Hegseth said the military will phase out Anthropic over six months. A source familiar with the situation told CBS News that no timeline for offboarding Claude was provided in the designation. 

The U.S. military has used Claude in its strikes on Iran that began last weekend, two sources familiar with the matter previously told CBS News. It’s not clear exactly how the artificial intelligence model is being deployed.

Anthropic CEO Dario Amodei said in a statement that “we do not believe this action is legally sound, and we see no choice but to challenge it in court.”

Amodei also said “the vast majority of our customers are unaffected” by the move.

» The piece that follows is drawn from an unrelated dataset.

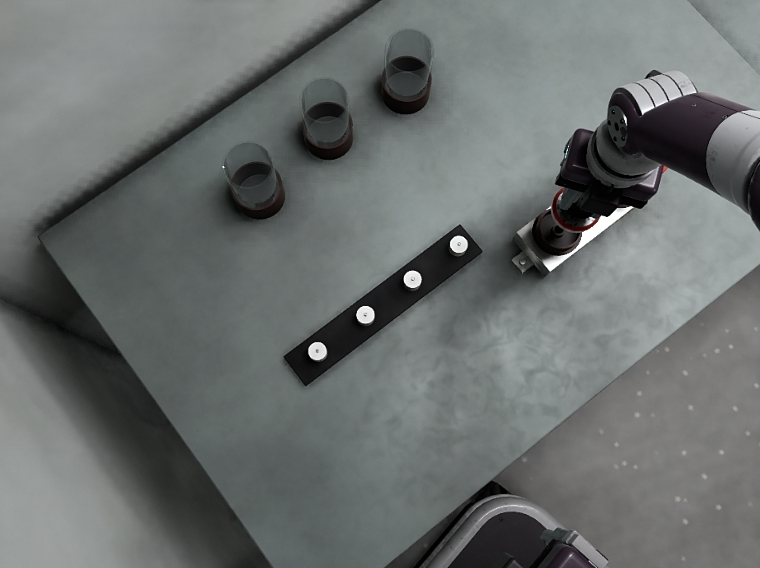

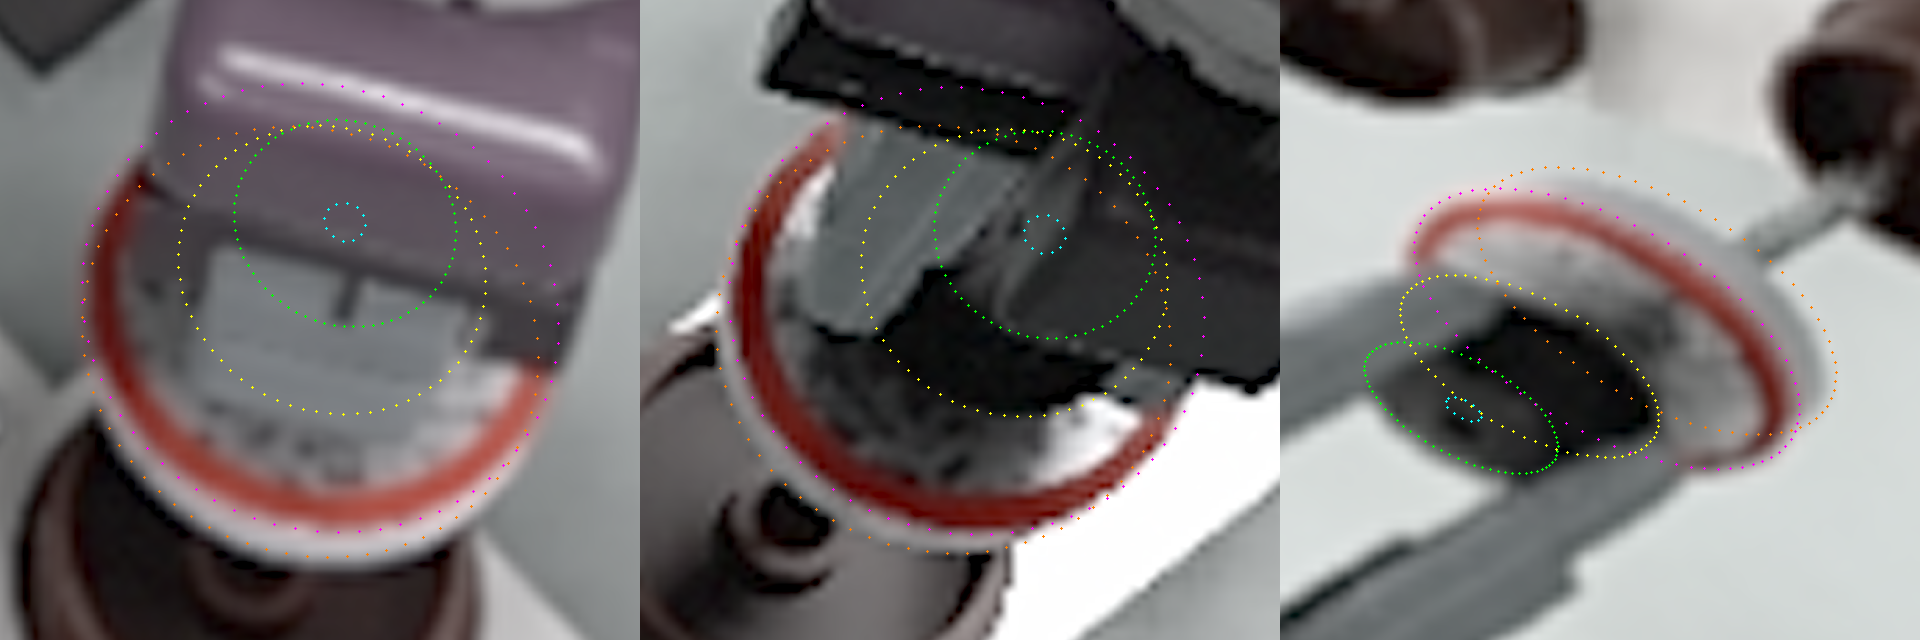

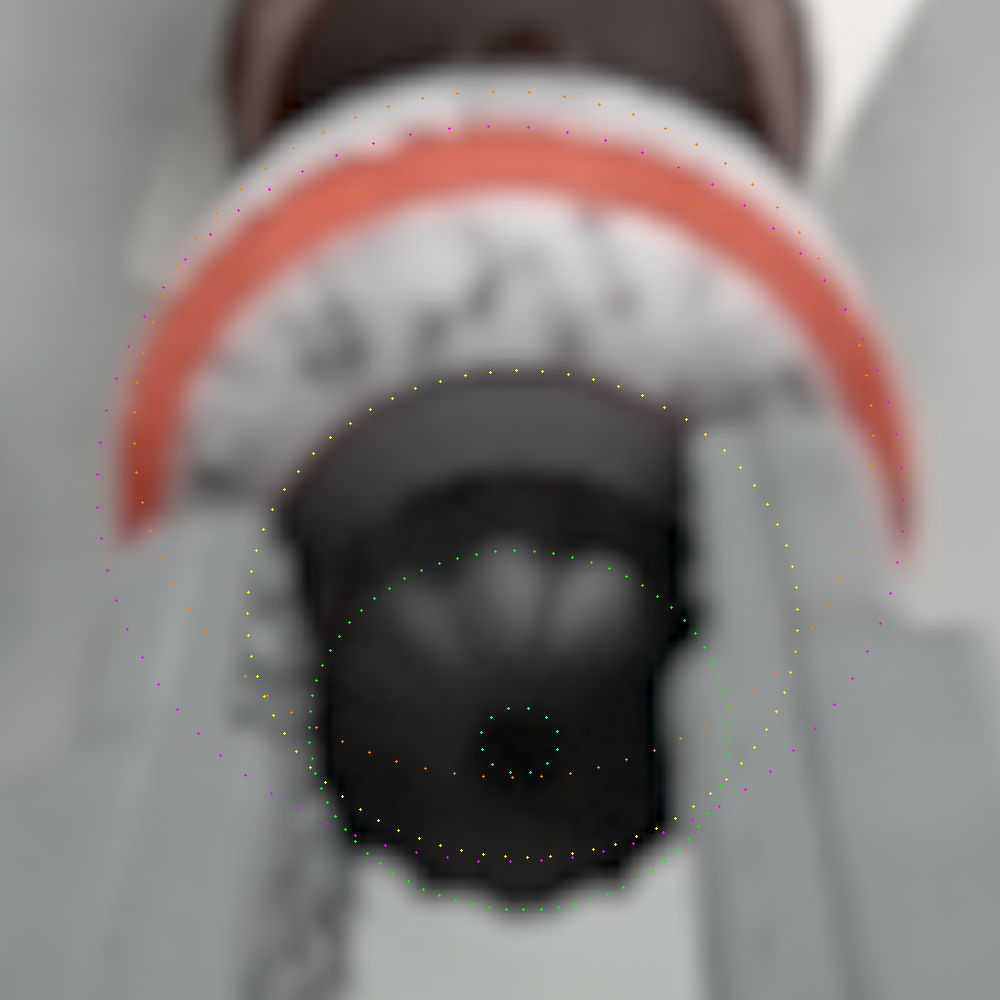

He wrote that the designation doesn’t prevent military contractors from using Anthropic’s technology for non-military work, and should only impact uses of Claude that are directly linked to Defense Department contracts.

Anthropic received the supply chain risk designation after Amodei told investors this week he was still in talks with the Pentagon “to try to deescalate the situation.” Amodei said at a Morgan Stanley conference that the two sides “have much more in common than we have differences,” according to audio exclusively obtained by CBS News.

In an interview with CBS News last Friday, Amodei said he wants to work with the military to protect U.S. national security interests, but the company is standing firm in insisting on guardrails. He argued that AI could offer the government vast new surveillance powers that are “contrary to American values,” and AI isn’t precise enough to be used for fully autonomous weapons that target people without human input. In his view, the law hasn’t caught up with technology. 

“We have these two red lines,” Amodei said. “We’ve had them from day one. We are still advocating for those red lines. We’re not going to move on those red lines.”

The Pentagon’s position is that it’s already illegal for the military to conduct mass surveillance on Americans, and fully autonomous weapons are already restricted by internal Defense Department policies, so there is no need to put restrictions on any of those uses of AI in writing.

Emil Michael, the Pentagon’s chief technology officer, said in an interview with CBS News late last week: “At some level, you have to trust your military to do the right thing.” But he also noted that “we’ll never say that we’re not going to be able to defend ourselves in writing to a company.”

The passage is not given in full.